Pharmacokinetics of Linezolid in Children With Cystic Fibrosis

The University of Texas System (UT)

Status and phase

Completed

Phase 2

Conditions

Cystic Fibrosis

Treatments

Drug: Linezolid

Study type

Interventional

Funder types

Other

Identifiers

NCT00625703

IRB File # 112007-010

Details and patient eligibility

About

To determine the pharmacokinetic profile of IV (intravenous) and PO (oral) formulations of linezolid among children with cystic fibrosis and establish a dose regimen that will be safe and effective.

Full description

Patients with cystic fibrosis who have pulmonary exacerbations associated with the isolation of Methicillin-resistant Staphylococcus aureus (MRSA) in their sputum will be identified by their primary physicians and by laboratory record review.

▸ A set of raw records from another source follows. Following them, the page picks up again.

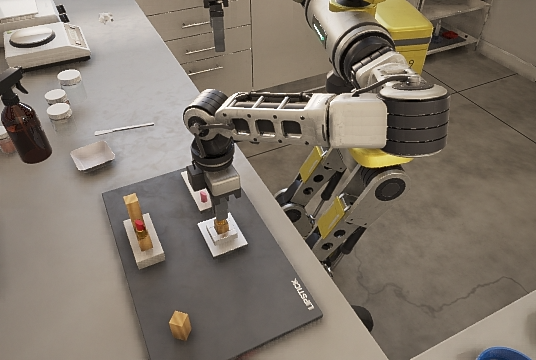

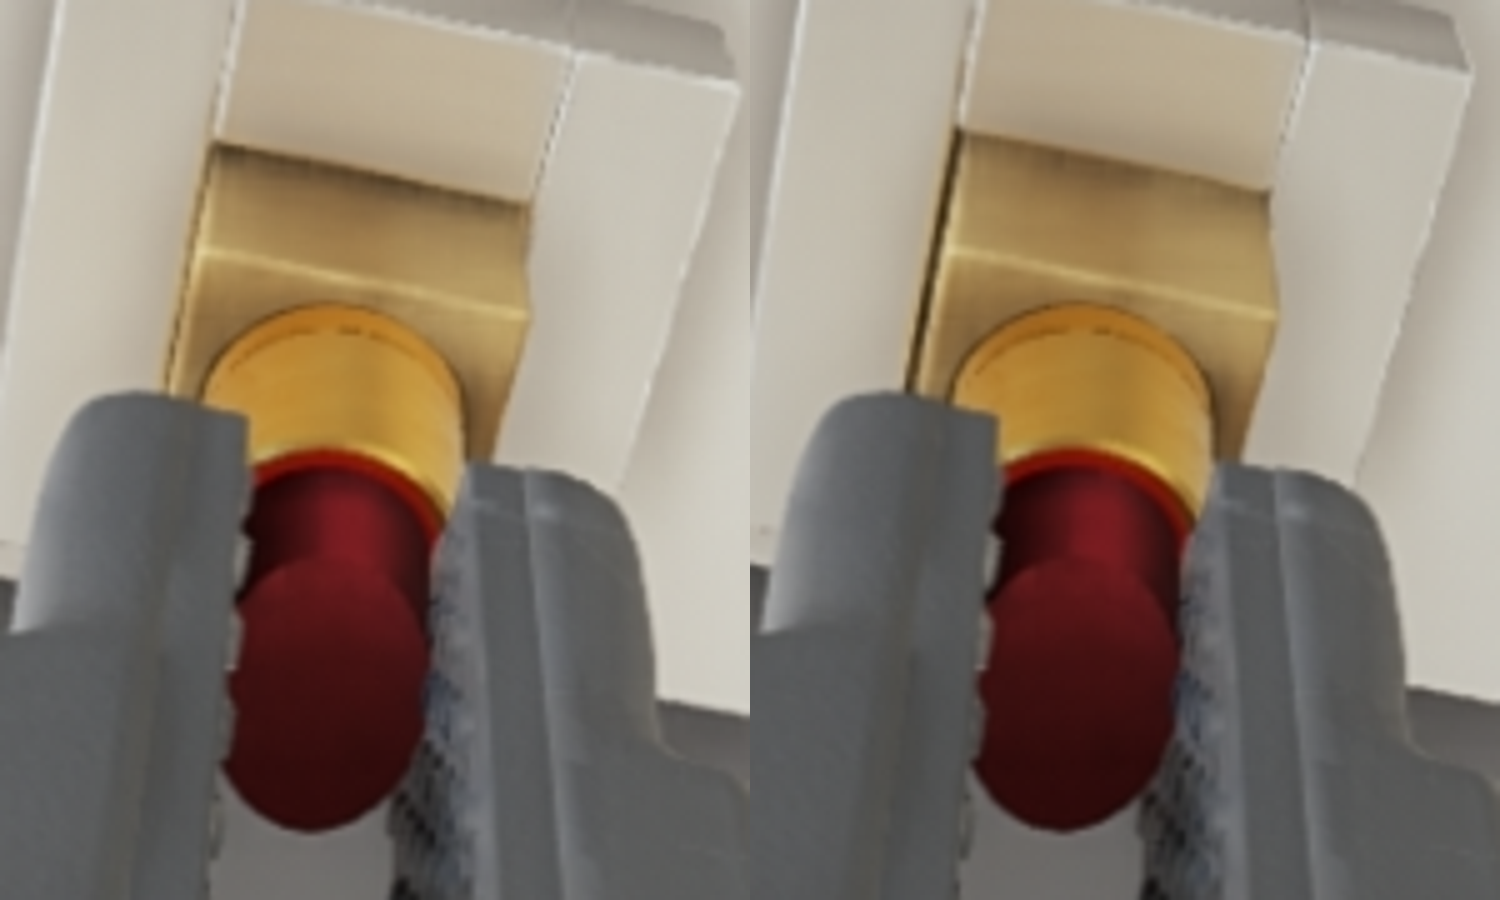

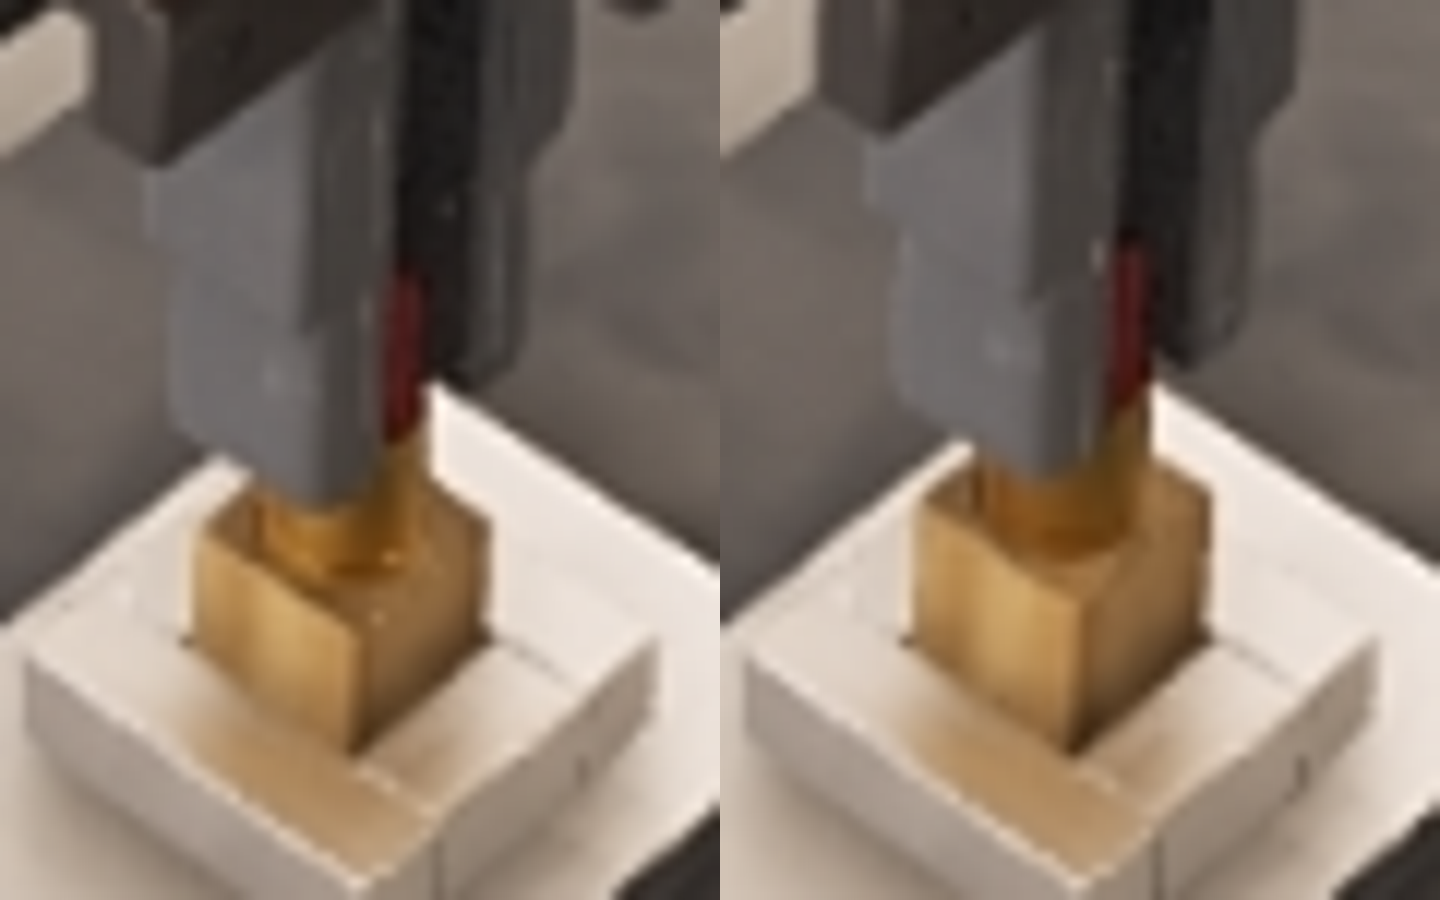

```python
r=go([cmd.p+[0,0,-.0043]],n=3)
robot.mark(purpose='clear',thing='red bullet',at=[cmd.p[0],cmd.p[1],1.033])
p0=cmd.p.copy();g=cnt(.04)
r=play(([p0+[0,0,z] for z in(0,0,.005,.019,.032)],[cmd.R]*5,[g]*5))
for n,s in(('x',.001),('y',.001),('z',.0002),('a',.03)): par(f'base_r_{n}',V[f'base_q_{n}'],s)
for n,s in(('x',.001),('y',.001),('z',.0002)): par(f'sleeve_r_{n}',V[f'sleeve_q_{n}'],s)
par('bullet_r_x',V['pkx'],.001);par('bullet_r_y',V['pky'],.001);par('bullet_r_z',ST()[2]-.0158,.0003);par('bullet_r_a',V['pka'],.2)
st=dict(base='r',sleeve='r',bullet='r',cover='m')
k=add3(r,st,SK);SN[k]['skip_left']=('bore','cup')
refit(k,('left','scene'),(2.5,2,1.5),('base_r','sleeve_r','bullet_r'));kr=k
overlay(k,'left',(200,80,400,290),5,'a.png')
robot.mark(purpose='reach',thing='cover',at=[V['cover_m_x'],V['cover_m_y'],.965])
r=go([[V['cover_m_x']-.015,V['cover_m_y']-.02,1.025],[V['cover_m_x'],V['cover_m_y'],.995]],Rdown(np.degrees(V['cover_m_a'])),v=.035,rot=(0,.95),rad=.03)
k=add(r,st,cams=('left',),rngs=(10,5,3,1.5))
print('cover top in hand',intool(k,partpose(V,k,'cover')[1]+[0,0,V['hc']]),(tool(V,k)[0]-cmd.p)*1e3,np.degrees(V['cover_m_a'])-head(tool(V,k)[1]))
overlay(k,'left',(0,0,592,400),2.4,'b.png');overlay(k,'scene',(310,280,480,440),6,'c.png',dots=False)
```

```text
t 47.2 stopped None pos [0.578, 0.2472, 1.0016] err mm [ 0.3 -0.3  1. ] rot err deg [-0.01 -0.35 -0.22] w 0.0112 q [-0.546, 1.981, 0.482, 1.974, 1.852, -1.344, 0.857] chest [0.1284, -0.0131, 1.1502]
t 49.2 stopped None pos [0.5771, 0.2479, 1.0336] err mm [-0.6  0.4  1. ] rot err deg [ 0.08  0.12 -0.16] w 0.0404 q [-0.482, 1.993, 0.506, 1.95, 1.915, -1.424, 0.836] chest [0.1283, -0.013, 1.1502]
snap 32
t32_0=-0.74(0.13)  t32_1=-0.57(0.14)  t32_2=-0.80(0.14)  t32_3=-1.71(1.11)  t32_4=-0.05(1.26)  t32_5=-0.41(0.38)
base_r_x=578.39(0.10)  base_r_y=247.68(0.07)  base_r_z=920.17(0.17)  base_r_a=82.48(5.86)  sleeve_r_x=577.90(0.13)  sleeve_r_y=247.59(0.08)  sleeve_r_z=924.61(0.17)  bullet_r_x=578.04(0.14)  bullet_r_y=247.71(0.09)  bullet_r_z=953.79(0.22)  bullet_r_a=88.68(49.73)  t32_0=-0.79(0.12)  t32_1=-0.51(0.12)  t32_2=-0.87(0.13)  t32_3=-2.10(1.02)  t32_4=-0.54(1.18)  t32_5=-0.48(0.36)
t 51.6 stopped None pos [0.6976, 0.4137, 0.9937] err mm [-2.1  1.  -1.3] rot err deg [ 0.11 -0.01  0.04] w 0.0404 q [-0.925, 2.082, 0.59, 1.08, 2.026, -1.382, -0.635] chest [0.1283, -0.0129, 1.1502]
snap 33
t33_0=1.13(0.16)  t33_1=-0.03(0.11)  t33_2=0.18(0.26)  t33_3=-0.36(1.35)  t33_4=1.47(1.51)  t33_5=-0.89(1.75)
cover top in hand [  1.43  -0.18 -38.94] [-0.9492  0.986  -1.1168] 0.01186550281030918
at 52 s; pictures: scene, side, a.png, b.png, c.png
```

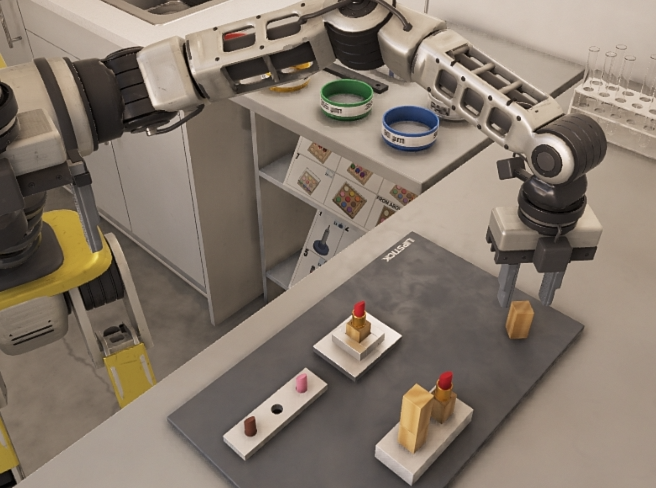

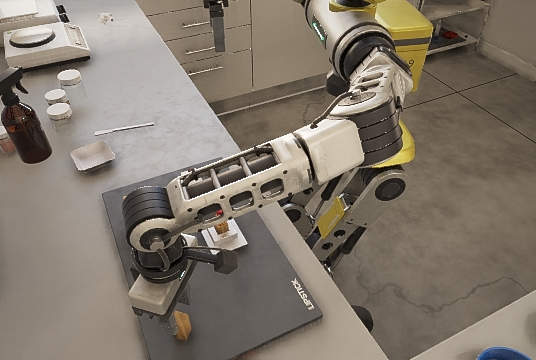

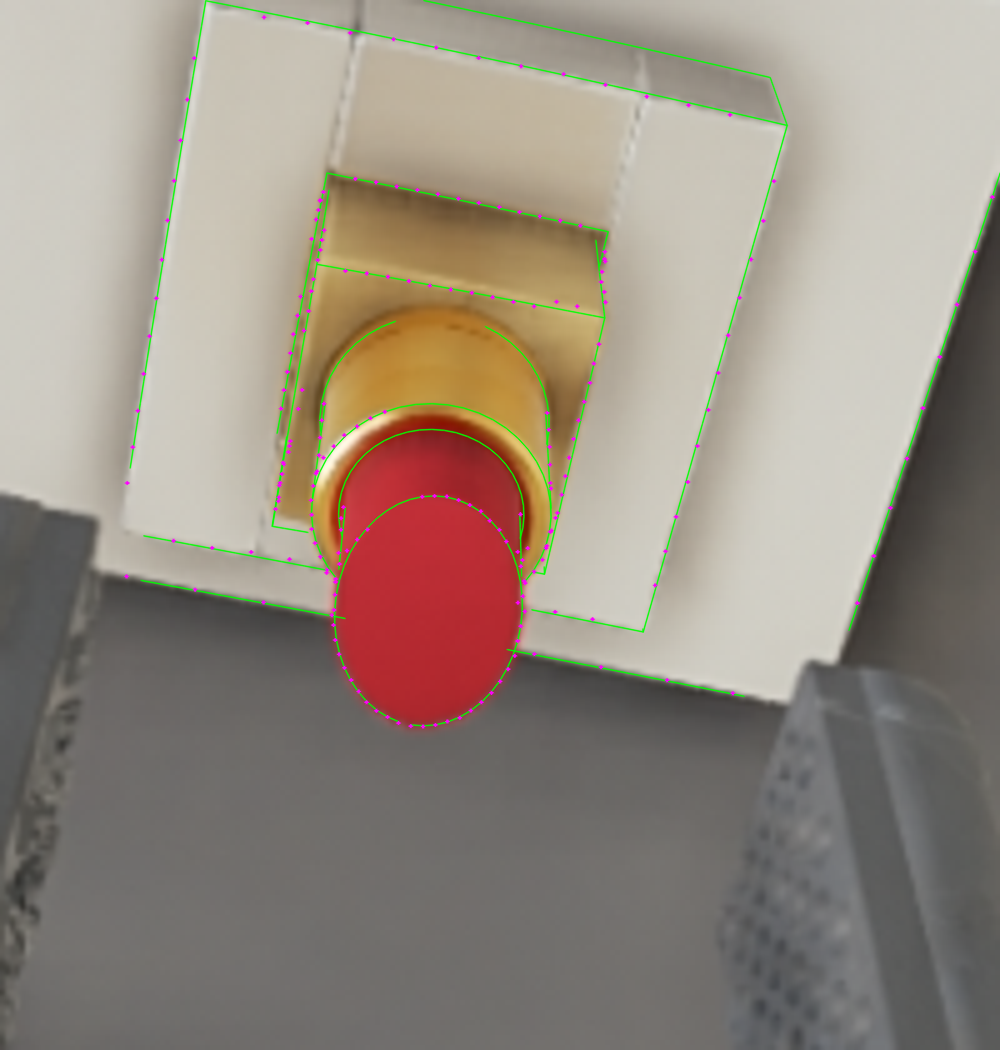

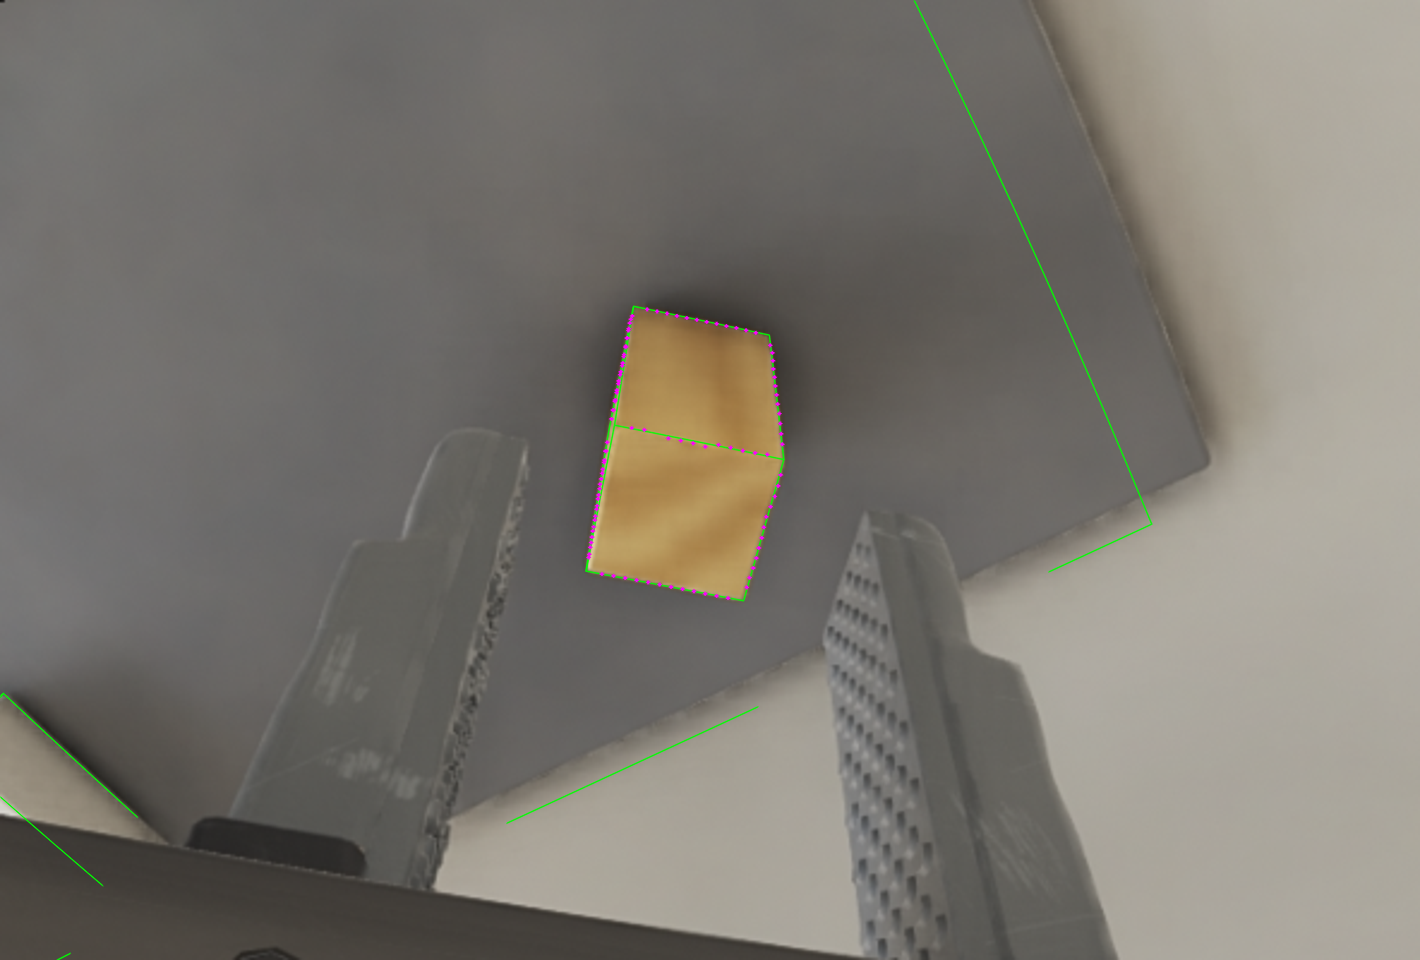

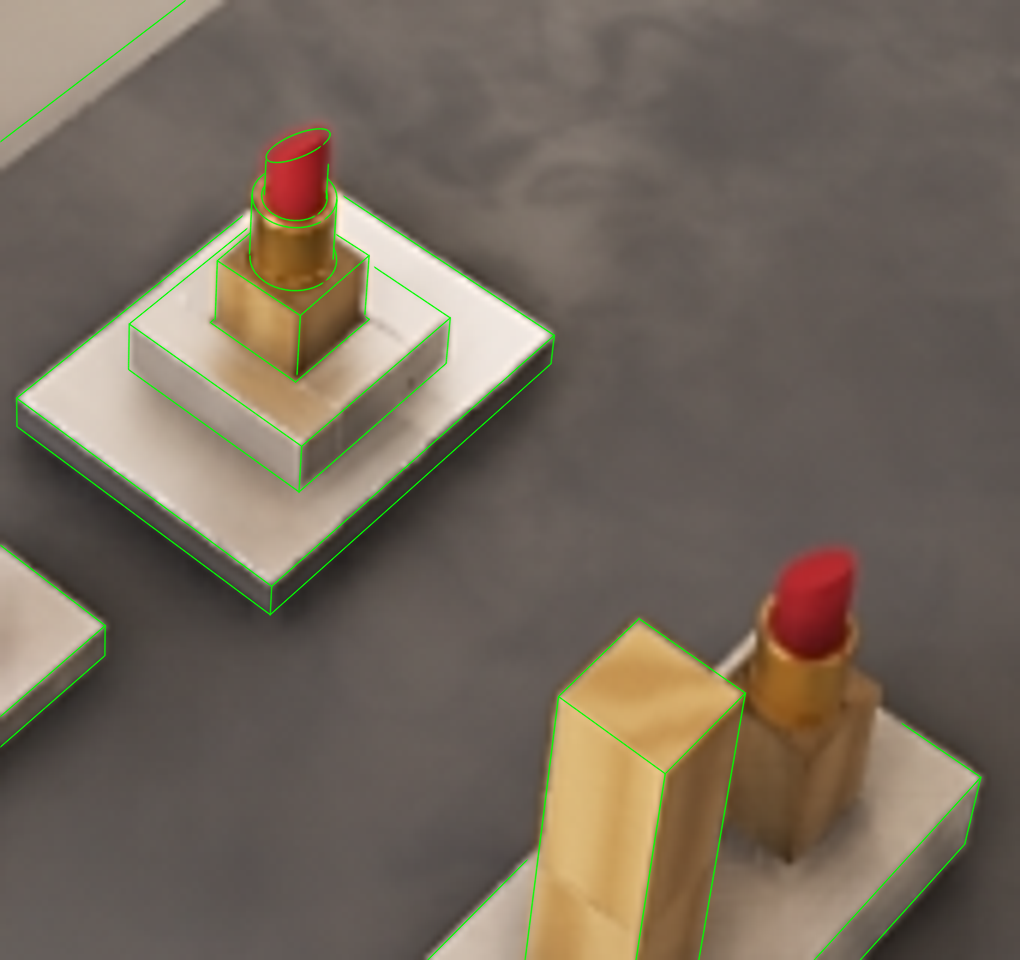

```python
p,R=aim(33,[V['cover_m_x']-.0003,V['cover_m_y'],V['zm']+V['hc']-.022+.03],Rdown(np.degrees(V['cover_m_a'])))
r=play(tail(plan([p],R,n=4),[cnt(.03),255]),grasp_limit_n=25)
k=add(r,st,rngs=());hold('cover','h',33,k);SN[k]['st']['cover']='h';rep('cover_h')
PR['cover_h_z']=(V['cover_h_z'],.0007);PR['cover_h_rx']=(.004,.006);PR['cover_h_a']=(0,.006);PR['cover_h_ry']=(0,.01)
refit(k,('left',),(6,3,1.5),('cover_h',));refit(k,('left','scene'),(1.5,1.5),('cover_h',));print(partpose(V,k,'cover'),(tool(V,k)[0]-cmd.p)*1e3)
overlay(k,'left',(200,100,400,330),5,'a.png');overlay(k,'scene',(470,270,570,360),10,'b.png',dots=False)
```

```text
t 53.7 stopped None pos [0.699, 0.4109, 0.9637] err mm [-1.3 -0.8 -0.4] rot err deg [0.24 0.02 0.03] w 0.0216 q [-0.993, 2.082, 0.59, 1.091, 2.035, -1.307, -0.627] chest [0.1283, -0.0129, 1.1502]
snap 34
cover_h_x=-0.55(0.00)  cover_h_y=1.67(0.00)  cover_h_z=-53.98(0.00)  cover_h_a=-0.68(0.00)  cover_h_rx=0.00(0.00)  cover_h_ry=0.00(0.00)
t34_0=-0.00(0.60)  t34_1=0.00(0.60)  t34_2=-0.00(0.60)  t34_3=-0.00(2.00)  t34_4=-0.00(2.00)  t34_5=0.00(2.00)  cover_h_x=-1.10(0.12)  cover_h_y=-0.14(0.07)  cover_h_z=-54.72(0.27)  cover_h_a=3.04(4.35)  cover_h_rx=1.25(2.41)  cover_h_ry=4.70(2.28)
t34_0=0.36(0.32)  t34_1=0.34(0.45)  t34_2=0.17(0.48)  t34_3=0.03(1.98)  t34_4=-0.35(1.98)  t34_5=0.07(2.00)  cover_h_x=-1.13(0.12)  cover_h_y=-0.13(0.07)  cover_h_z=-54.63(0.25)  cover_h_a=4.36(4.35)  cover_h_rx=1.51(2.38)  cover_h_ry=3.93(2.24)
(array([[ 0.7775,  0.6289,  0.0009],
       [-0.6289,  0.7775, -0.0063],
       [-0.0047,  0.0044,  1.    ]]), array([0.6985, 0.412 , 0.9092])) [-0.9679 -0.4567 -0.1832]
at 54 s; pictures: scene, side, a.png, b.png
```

If they meet the inclusion criteria, they will be invited to participate in the study. The primary outcome variables include pharmacokinetic and pharmacodynamic indices. The study end points include completion of the sputum and blood sampling for pharmacokinetic studies of both intravenous and oral formulations of linezolid and collection of microbiologic specimen (sputum and anterior nares cultures) one month after discharge. Additionally, pharmacokinetic data will be analyzed for effects of age and cystic fibrosis transmembrane conductance regulator (CFTR) mutation on clearance of linezolid and for relationship between levels of linezolid achieved in sputum and blood and clinical outcome

Enrollment

45 patients

Sex

All

Ages

Under 18 years old

Volunteers

No Healthy Volunteers

Inclusion criteria

Subjects < 18 years of age inclusive, with a confirmed diagnosis of cystic fibrosis being admitted to the hospital for acute pulmonary exacerbation with MRSA isolated from sputum culture.
Female subject of childbearing potential must have a negative pregnancy test prior to the first dose of study drug, and if sexually active agrees to use an acceptable method of birth control per investigator judgment for the duration of the study.
Subjects who are receiving medications with serotonergic (such as certain types of antidepressants) and adrenergic activity that can not be discontinued based on clinical judgment of the primary physician may be enrolled. These subjects will be monitored closely for serotonin- and sympathomimetic-associated toxicity.
Subject (when able) and subject's parent /legal guardian agree to comply with the study requirements.
Subject has sufficient venous access to permit administration of the study medication, collection of pharmacokinetic samples and monitoring of safety variables.
Duration of linezolid therapy is expected to exceed 7 days.
English and Spanish-speaking subjects.

Exclusion criteria

Subjects with clinical or laboratory evidence of severe hepatic (Child-Pugh class C) disease
Subjects with severe renal impairment (estimated creatinine clearance <30 mL/min)
Subjects with a history of allergy to linezolid.
Pregnant and breastfeeding subjects.